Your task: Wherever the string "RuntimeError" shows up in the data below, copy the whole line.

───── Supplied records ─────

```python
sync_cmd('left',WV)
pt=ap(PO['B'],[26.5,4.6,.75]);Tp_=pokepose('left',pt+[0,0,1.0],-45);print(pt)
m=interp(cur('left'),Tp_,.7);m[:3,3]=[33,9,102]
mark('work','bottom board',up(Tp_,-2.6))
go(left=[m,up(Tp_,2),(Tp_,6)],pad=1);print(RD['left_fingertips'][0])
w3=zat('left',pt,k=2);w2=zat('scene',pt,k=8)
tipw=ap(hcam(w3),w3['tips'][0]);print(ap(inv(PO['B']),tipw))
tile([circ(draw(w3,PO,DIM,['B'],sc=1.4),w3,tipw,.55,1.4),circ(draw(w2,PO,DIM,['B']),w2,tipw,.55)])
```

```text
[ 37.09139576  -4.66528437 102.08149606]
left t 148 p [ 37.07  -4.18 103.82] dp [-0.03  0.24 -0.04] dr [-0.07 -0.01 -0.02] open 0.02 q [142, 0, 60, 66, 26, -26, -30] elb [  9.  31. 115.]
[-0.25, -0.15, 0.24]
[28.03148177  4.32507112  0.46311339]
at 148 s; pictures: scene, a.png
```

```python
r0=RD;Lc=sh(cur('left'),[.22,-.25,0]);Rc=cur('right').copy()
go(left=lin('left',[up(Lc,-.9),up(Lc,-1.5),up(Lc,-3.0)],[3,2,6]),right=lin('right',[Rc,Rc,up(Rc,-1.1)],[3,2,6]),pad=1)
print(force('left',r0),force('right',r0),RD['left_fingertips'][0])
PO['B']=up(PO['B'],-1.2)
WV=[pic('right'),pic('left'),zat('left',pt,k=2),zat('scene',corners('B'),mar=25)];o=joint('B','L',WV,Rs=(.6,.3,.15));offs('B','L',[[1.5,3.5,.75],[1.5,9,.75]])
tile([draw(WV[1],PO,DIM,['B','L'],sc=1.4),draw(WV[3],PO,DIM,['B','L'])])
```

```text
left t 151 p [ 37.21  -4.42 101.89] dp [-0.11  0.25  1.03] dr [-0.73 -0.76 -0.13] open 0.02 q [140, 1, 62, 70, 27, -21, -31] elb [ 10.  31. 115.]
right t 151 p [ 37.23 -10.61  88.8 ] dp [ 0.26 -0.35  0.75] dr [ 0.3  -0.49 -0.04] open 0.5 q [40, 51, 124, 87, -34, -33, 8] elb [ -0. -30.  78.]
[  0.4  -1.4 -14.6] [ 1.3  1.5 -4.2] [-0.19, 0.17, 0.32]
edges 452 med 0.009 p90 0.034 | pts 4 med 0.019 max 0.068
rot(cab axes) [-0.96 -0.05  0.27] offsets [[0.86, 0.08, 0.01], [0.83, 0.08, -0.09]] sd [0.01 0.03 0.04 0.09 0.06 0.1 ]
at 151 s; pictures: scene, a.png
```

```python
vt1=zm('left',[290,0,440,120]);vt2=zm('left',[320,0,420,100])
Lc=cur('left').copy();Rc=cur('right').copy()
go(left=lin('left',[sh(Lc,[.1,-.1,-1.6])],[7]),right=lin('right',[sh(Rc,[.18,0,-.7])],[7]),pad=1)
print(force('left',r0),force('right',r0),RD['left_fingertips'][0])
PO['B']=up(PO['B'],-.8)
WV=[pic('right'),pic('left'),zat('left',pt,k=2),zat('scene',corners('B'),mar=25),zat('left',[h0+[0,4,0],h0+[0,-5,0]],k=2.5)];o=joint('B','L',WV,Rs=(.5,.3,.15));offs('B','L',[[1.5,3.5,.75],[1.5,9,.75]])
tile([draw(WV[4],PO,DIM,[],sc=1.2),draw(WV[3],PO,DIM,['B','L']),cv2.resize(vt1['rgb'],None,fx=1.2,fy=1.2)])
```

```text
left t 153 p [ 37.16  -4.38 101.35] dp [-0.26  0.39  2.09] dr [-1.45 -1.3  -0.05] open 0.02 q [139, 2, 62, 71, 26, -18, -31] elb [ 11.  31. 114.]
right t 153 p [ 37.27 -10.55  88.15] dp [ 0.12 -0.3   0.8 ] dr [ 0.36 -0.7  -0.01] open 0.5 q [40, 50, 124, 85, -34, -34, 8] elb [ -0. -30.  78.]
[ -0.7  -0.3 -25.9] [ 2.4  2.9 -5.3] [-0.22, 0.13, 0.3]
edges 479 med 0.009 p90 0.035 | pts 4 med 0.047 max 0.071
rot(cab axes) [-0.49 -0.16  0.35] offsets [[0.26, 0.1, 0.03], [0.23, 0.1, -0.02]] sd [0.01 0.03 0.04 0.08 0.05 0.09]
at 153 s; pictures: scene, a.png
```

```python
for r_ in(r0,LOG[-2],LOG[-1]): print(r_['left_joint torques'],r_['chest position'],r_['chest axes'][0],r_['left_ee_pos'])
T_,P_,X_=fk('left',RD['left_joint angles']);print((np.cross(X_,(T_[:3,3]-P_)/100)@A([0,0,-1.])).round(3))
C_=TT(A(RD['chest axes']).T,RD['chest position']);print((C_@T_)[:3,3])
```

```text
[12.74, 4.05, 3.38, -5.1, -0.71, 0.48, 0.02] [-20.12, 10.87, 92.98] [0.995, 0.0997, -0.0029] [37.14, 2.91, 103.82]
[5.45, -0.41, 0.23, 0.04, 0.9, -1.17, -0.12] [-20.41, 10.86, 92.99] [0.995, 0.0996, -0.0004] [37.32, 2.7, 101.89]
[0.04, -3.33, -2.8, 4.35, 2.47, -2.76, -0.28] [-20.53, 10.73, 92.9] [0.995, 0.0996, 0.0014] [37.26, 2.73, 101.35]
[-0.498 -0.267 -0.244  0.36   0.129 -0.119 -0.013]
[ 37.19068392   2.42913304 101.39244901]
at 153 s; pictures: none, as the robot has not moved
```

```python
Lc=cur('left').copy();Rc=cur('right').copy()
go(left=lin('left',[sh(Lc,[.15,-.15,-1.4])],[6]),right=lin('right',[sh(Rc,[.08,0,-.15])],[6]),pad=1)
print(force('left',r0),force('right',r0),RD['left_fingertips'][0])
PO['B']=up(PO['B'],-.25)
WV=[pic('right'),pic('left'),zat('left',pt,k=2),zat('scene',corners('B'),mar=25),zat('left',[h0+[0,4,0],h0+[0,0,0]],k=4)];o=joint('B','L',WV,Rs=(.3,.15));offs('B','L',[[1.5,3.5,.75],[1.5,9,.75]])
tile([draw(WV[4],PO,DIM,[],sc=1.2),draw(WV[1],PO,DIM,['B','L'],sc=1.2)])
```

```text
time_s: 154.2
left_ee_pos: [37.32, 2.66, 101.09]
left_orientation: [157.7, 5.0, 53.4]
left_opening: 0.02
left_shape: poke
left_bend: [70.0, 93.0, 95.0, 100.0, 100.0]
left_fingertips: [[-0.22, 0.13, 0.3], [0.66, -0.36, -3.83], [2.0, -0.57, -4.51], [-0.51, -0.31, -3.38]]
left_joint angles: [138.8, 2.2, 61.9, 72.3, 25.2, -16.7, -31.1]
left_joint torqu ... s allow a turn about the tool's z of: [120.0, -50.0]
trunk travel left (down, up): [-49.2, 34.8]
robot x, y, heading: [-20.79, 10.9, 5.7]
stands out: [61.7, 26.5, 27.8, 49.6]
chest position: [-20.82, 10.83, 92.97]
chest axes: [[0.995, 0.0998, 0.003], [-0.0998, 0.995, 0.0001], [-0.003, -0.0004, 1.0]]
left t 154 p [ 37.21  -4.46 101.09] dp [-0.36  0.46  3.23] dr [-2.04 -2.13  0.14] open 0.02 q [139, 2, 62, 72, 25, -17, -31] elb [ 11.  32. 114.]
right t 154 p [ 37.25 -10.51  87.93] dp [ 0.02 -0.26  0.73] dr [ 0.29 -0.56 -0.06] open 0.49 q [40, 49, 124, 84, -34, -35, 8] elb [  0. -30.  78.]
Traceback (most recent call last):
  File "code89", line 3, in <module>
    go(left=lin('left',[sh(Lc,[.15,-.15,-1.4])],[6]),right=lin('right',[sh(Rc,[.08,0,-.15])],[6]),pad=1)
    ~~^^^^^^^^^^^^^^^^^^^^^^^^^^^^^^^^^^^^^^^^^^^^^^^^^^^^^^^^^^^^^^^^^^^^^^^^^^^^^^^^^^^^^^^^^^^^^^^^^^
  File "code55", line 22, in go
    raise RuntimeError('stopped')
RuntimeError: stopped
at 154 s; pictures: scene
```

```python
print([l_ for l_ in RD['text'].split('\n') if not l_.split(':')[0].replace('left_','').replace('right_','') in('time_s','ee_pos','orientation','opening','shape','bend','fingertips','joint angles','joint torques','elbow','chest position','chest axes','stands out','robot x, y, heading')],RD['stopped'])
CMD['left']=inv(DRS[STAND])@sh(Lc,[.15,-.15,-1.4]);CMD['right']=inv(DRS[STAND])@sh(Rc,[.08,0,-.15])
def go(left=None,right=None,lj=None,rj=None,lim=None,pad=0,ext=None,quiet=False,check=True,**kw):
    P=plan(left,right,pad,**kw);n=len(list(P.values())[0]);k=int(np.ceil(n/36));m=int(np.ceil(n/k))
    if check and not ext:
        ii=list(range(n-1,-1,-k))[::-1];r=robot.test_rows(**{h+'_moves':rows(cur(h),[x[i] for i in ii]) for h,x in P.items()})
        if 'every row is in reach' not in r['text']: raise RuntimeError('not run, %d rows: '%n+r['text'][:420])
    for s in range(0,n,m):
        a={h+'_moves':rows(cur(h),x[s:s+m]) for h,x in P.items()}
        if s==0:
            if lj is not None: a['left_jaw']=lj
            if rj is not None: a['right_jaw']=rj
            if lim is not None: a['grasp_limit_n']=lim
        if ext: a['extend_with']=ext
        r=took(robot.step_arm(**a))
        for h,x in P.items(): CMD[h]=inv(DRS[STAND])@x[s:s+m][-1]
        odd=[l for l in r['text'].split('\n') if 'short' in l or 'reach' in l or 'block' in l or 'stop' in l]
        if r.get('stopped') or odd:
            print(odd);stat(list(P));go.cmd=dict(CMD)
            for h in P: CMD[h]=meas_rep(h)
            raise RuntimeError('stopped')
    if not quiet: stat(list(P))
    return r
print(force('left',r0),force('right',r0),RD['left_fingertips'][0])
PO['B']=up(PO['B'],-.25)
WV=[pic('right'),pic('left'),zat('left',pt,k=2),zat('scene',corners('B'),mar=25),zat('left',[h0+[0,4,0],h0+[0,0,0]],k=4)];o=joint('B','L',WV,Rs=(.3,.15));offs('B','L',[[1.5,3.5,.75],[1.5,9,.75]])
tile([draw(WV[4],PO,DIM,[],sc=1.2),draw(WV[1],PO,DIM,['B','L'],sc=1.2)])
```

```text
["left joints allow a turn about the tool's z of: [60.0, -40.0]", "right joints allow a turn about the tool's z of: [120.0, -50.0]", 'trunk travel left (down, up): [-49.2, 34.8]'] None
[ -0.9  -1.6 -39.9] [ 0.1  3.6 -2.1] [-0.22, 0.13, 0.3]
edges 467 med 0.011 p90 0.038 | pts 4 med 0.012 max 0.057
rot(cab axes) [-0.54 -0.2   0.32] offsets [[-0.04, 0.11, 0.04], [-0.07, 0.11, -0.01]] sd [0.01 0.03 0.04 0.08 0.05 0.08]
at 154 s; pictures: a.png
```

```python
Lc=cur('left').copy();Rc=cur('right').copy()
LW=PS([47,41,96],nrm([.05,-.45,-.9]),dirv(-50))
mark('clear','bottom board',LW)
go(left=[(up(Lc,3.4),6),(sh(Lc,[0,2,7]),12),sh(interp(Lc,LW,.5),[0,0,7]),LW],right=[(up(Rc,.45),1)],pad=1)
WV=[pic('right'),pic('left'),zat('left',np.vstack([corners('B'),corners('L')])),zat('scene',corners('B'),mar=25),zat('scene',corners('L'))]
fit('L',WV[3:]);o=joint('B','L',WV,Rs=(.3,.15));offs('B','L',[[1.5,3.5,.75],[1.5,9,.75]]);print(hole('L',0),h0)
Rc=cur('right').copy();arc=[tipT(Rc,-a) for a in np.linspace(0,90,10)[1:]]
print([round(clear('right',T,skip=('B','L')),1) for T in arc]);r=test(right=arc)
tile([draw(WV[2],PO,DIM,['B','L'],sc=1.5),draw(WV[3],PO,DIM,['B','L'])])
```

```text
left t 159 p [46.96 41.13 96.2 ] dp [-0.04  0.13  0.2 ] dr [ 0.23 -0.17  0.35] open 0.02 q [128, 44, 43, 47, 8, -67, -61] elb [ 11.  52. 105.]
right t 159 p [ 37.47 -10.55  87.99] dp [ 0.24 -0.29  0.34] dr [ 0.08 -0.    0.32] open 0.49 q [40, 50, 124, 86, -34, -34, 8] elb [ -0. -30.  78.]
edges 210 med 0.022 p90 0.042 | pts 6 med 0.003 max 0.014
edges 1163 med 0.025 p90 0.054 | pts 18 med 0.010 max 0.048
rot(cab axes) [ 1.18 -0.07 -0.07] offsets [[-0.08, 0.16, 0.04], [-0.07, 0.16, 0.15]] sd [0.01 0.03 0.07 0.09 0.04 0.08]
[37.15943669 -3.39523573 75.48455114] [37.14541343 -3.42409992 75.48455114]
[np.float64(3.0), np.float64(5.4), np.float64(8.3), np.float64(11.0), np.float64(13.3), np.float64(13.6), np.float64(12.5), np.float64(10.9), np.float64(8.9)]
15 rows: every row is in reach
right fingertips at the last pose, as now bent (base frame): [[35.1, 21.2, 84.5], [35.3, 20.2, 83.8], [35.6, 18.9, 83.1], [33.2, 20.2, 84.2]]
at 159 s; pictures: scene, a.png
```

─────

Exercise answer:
    raise RuntimeError('stopped')
RuntimeError: stopped
        if 'every row is in reach' not in r['text']: raise RuntimeError('not run, %d rows: '%n+r['text'][:420])
            raise RuntimeError('stopped')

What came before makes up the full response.